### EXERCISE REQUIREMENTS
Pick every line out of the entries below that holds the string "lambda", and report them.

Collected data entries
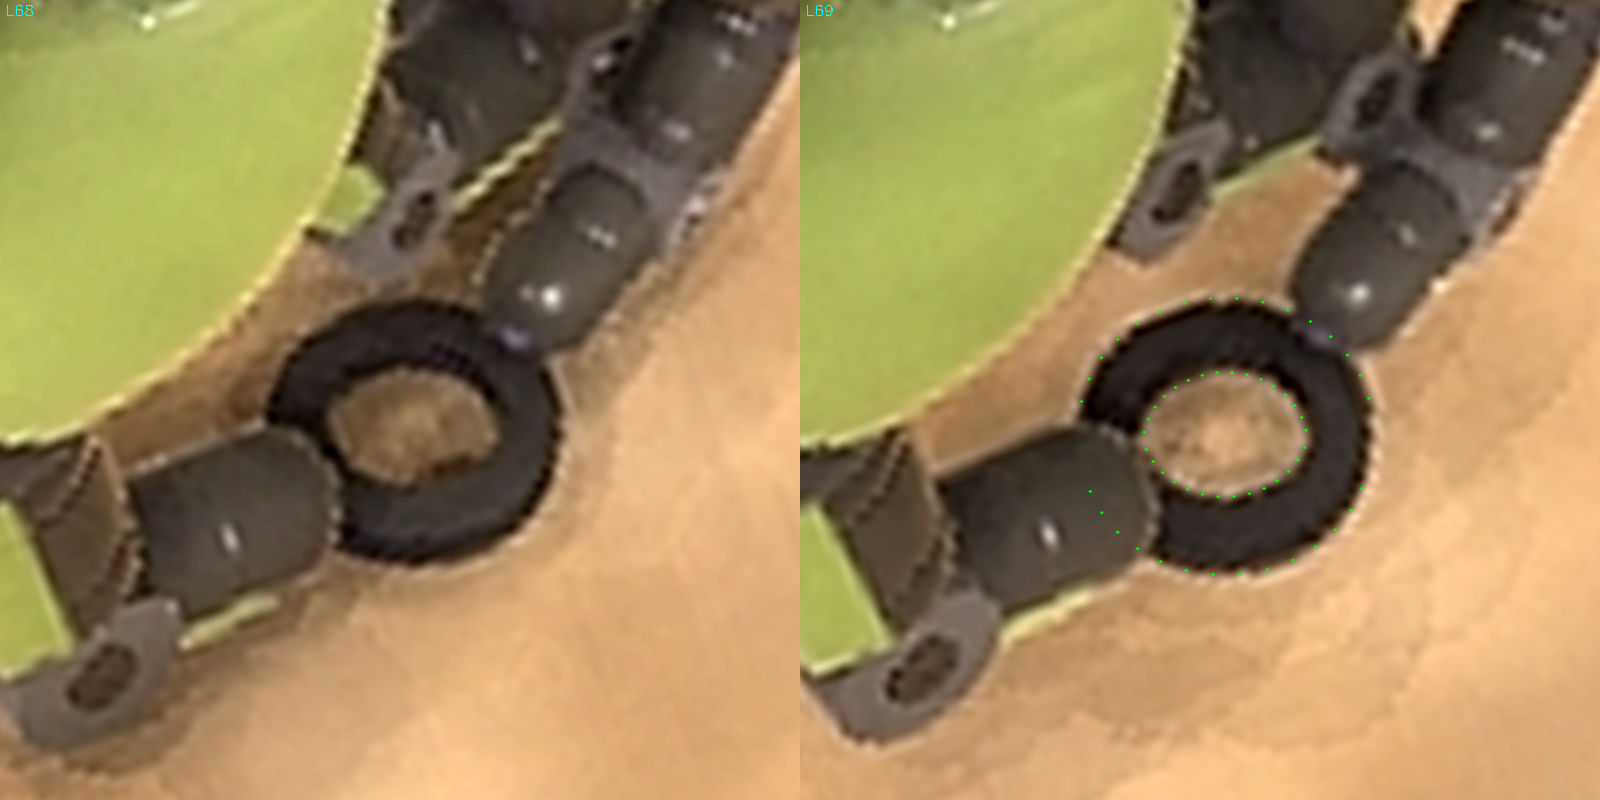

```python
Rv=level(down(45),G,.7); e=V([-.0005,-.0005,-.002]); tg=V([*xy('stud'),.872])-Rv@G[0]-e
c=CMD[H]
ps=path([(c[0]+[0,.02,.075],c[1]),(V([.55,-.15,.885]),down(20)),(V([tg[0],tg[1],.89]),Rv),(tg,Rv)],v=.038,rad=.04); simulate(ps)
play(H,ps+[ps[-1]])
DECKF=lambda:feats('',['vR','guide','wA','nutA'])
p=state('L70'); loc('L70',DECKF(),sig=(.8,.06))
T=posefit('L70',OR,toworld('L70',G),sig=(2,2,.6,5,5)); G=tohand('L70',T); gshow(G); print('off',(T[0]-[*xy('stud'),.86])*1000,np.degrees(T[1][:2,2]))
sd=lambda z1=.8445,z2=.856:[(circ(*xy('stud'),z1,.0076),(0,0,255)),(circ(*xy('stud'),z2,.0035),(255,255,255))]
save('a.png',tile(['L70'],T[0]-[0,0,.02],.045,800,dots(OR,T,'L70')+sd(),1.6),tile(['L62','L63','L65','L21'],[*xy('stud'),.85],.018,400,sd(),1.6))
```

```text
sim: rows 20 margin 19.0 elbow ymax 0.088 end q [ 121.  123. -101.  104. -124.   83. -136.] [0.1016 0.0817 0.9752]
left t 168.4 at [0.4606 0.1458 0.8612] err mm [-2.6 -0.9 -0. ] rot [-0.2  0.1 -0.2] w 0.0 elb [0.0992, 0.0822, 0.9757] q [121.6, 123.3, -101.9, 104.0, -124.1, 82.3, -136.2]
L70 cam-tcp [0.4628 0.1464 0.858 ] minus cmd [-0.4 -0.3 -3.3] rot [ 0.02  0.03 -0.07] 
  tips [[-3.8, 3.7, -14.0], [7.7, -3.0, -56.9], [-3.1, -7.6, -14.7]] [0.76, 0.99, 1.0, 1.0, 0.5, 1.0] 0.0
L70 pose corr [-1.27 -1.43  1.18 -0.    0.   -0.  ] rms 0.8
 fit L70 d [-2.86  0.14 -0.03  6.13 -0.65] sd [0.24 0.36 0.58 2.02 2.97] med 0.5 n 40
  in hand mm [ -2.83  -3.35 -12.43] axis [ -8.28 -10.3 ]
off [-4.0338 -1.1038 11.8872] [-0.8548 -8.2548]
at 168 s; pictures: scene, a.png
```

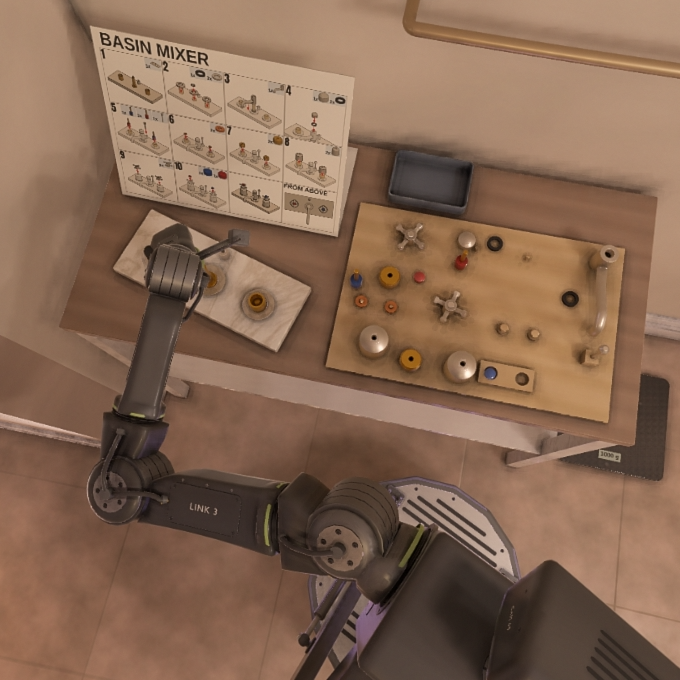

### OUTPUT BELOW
DECKF=lambda:feats('',['vR','guide','wA','nutA'])
sd=lambda z1=.8445,z2=.856:[(circ(*xy('stud'),z1,.0076),(0,0,255)),(circ(*xy('stud'),z2,.0035),(255,255,255))]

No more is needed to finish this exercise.